Right now you are listening to a mass by Kodaly, a woman singing to an organ. People need prayer just like they need to eat and make love, and you, too, have religious feelings. Last night, the woman in the room above was crying out all the time. It was excruciating, and stopped you from sleeping the whole night. From midnight till three o'clock, she was screaming, panting, then laughing loudly. You couldn't tell if it was rape or ecstasy taking place. At first, you thought it was in the room next to your bed headboard, then you heard the noise on the floorboards above, and it seemed that they were playing sex games on the floor, maybe it was the sort of rape Margarethe had spoken about. But so what if this were the case, it was happening in the hotel room, and no one would ask questions. Afterward, you heard laughter, loud wanton laughter that even aroused your lust.
However, your heart is now at peace, and there is die organ and the wonderful choir of alto and tenor singers.

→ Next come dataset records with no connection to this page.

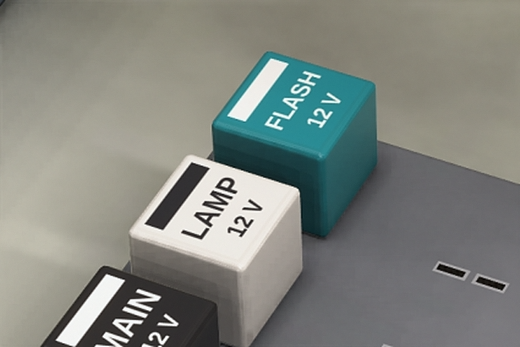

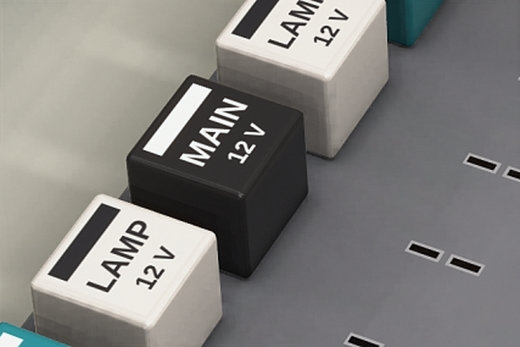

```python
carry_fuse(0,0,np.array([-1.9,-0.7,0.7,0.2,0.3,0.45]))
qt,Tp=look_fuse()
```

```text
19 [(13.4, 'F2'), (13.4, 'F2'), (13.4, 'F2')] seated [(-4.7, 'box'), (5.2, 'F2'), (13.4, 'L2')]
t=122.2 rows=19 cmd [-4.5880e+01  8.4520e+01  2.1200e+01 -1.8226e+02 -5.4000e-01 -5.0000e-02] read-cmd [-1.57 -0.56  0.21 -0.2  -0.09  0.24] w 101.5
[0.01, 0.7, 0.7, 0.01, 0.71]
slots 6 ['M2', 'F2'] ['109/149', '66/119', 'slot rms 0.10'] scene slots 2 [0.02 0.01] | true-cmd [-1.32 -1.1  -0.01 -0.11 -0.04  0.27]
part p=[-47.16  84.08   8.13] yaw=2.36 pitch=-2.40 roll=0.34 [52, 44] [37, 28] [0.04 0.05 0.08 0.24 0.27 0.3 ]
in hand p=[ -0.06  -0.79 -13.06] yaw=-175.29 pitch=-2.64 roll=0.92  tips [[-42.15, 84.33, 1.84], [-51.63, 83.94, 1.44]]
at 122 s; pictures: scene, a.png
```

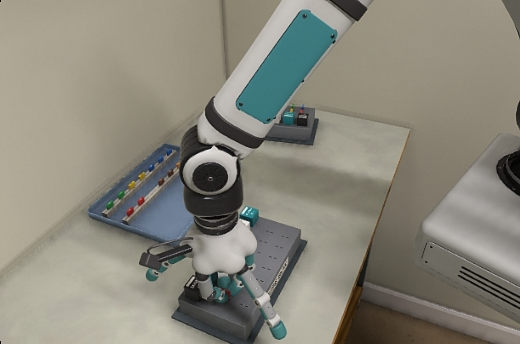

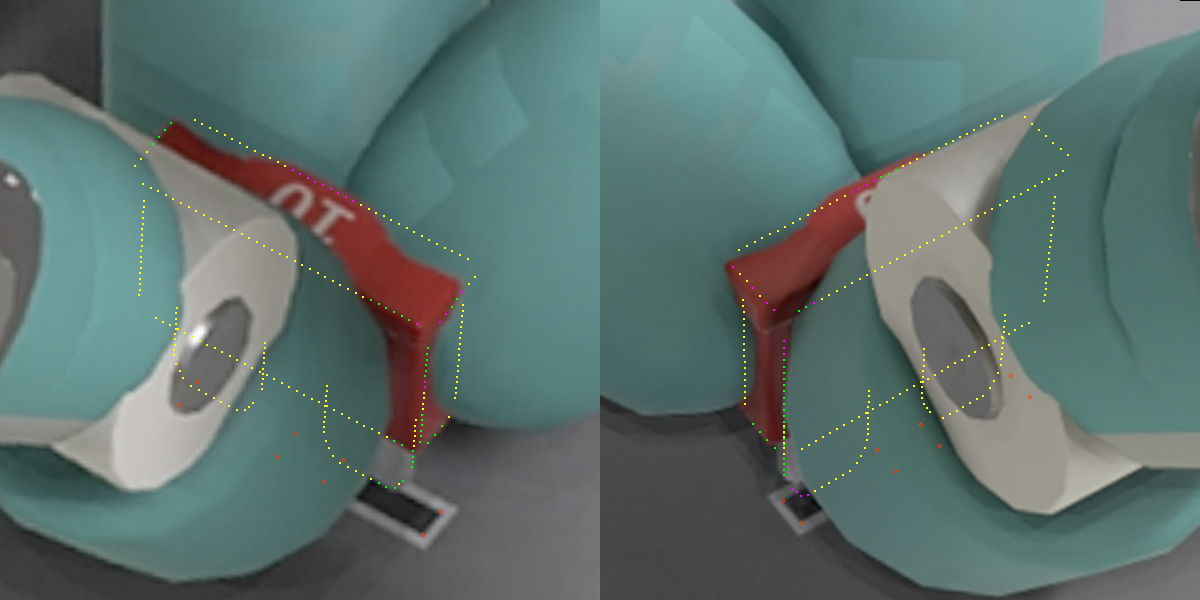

Earlier, at breakfast in the dining room downstairs, you only heard polite good mornings in German. It was a German tourist group of hefty, middle-aged and elderly couples at buffet breakfast, so everyone had a plate full of diced sausage and fried bacon. They eat a lot but aren't worried about putting on weight. The thought crossed your mind that it was unlikely that these women would have been crying out in bed. They were all engrossed in eating and seldom spoke, and their knives and forks made very little noise. At a table by the window was a young woman, sitting opposite an elderly man. They had finished eating and were drinking their coffee. They were not talking, but looking out at the street. The fine weather of yesterday had changed, the ground was wet, but the rain had stopped. They did not appear to be lovers, but were more like a father on vacation with a daughter who was still not financially independent. Probably the woman who was wailing and laughing loudly last night was still fast asleep in her room.
The organ and a choir. The hotel room has stylish old furniture, a heavy oak table, dark-brown carved wardrobes, and a wooden bed with round carved posts. Outside the window, no cars are flashing past the round streetlights. It is Sunday, late morning, and you are waiting for friends to take you to the airport to catch the plane back to Paris some time after noon.